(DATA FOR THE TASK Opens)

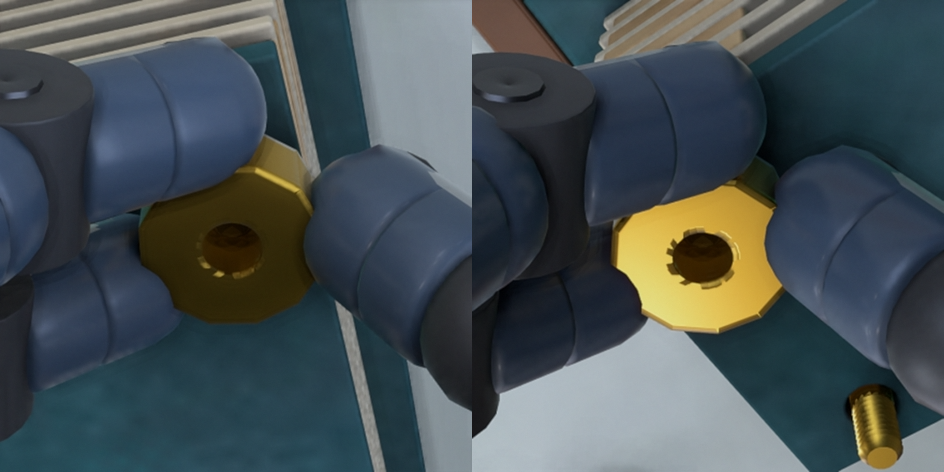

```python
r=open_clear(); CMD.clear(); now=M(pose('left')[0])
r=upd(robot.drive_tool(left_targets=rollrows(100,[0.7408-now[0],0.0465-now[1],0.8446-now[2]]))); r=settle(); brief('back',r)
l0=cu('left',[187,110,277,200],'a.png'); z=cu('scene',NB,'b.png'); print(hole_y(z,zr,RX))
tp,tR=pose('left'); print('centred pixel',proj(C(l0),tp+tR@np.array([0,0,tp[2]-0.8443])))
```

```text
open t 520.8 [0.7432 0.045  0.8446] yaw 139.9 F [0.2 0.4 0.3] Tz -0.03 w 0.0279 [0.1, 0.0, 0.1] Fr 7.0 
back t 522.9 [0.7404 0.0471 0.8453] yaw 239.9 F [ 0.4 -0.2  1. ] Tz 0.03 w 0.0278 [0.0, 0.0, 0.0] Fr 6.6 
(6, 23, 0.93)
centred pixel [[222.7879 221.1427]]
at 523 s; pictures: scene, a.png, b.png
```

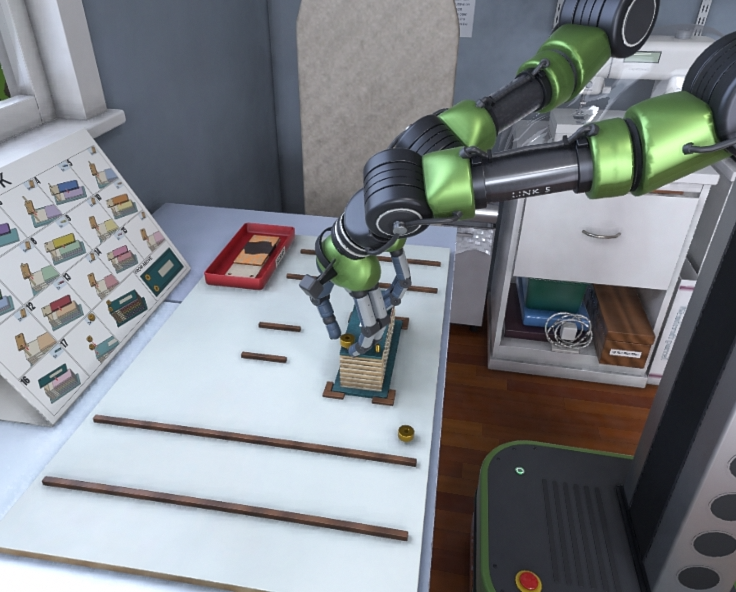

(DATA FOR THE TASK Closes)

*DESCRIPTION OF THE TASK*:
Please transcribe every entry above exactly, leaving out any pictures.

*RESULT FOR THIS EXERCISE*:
```python
r=open_clear(); CMD.clear(); now=M(pose('left')[0])
r=upd(robot.drive_tool(left_targets=rollrows(100,[0.7408-now[0],0.0465-now[1],0.8446-now[2]]))); r=settle(); brief('back',r)
l0=cu('left',[187,110,277,200],'a.png'); z=cu('scene',NB,'b.png'); print(hole_y(z,zr,RX))
tp,tR=pose('left'); print('centred pixel',proj(C(l0),tp+tR@np.array([0,0,tp[2]-0.8443])))
```

```text
open t 520.8 [0.7432 0.045  0.8446] yaw 139.9 F [0.2 0.4 0.3] Tz -0.03 w 0.0279 [0.1, 0.0, 0.1] Fr 7.0 
back t 522.9 [0.7404 0.0471 0.8453] yaw 239.9 F [ 0.4 -0.2  1. ] Tz 0.03 w 0.0278 [0.0, 0.0, 0.0] Fr 6.6 
(6, 23, 0.93)
centred pixel [[222.7879 221.1427]]
at 523 s; pictures: scene, a.png, b.png
```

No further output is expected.